Some producers may be reworking fields, patching spots that washed out in the heavy downpour, or cleaning up following flooding, but the moisture that soaked deeply into the soil provides a reserve they’ve been missing for the last few crop years. They’ll still need some timely rains throughout the summer to make a crop, but it’s the best start they’ve had in a long while.
Rainfall was widespread, according to reports across Texas and Oklahoma areas that have been hardest hit by prolonged drought.
“There is no doubt that we now have the best moisture situation in years for early May,” says Randy Boman, research leader and cotton Extension program leader at the Southwest Oklahoma Research and Extension Center in Altus.
“However, we still have a long way to go to get out of this drought,” he says. “The April 28 Drought Monitor still shows the Southwest corner in bad shape but getting better.”
The area around Altus has remained one of the driest in the Southwest for going on five years. “I think we are up to nearly 6 inches at Altus in the last 30 days based on the Mesonet,” Boman said Wednesday, May 6. “The last 14 days shows about 3 plus inches at Altus.”
Lake capacity, recently at record low elevations, remains a concern, but reservoirs are beginning to fill. “Lugert Lake (a reservoir near Altus that provides irrigation water to farmers in the district) has gone from about 9 percent about 3 weeks ago to over 24 percent of capacity now. The high rainfall up around Erick has fed some runoff into the North Fork watershed.”...

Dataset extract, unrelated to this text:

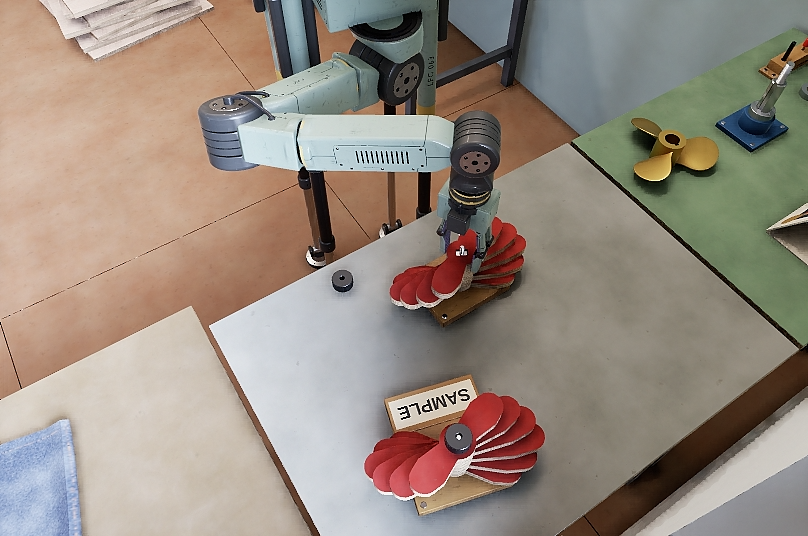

Rain has been widespread across the Texas plains. Texas AgriLife Extension media specialist Kay Ledbetter polled Extension agents and specialist and sent these numbers:
The area around Wellington has gotten roughly 1.5 inches. “Some areas of the county got a little more and some a little less,” says Extension agent Katy White. Cristen Brooks reports from 3.5 to 4 inches in Floyd County. Crosby County reports from 4 to 7 inches with rain still falling in some areas. White River Lake was up 2.5 feet.
Integrated pest management specialist Kerry Siders says Levelland (Hockley County) “received 3.24 inches. “For the month of May we’ve received 3.42 inches and total for year is 8.3 inches. The rest of the county this week ranged from 2.5 to 4.5 inches and have similar totals for the year.”

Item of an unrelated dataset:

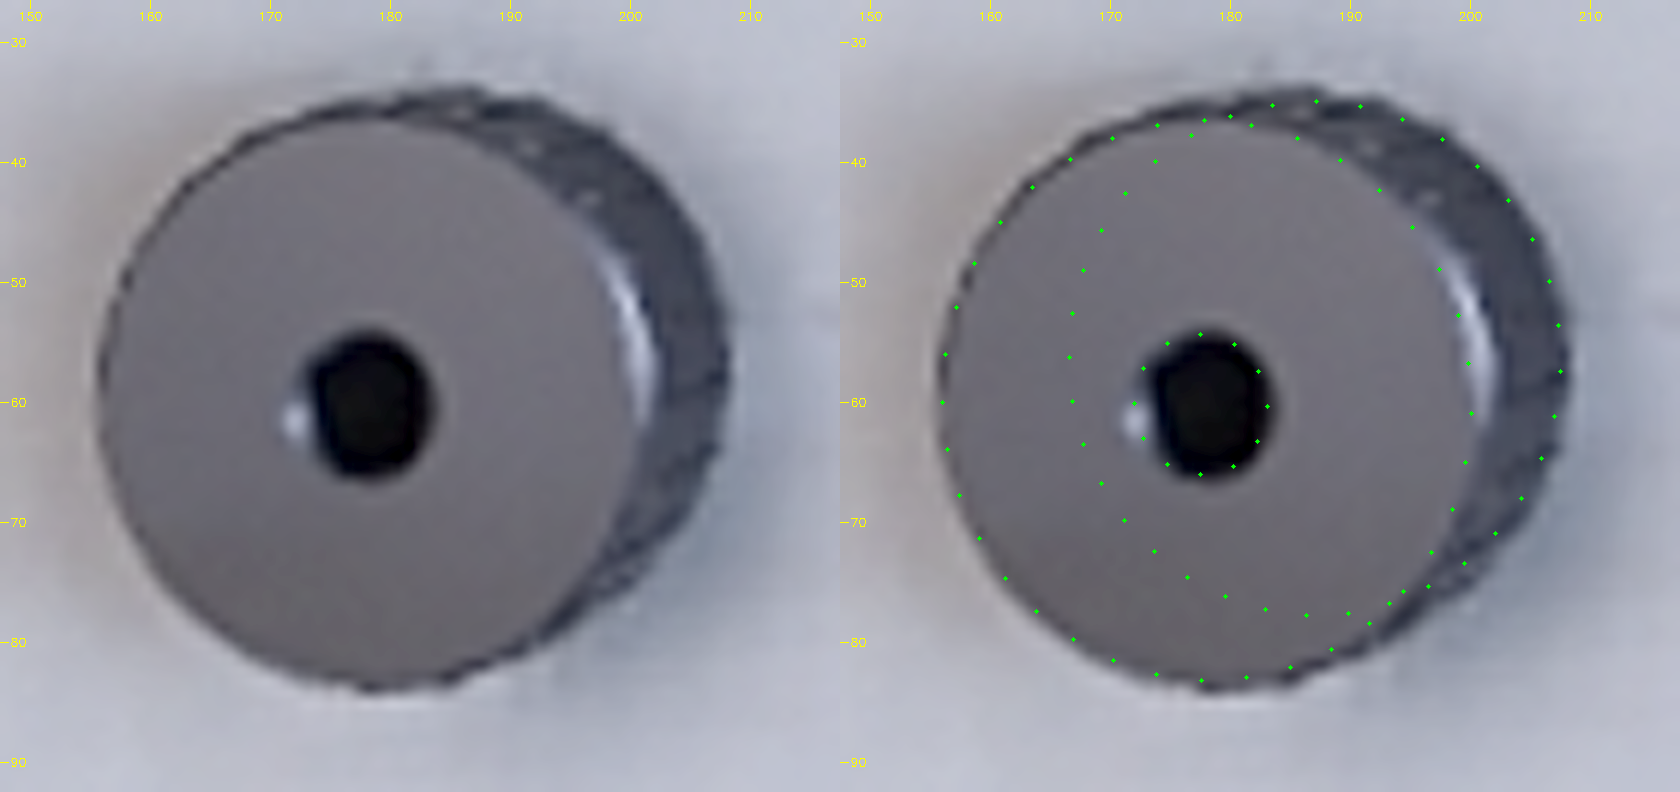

Tammy Benton reports 2.75 inches in the Hansford, Spearman and Morse/Gruver areas “but some areas got 3 inches.” Austin Voyles, Oldham County, reports 1.25 inches in the last three days, 5.5 to 6 inches in the last 2 weeks.
Jourdan Bell, Texas AgriLife Extension agronomist at Amarillo, reports 1.54 inches of rain at Bushland. “At Amarillo there was about 1.1 inches discussed on the news. Pampa received the greatest rainfall at 3.02 inches. The eastern Panhandle pickled up more rain. I hear that south of Lubbock received 9 to 10 inches.”...
Rainfall across the Southwest region is variable, ranging from just over an inch to a foot or more. Some farmers label it “a million dollar rain,” making prospects for getting cotton and grain sorghum planted and off to a good start more certain that at any time since 2010.
Reports of El Niño’s return seem to be substantiated."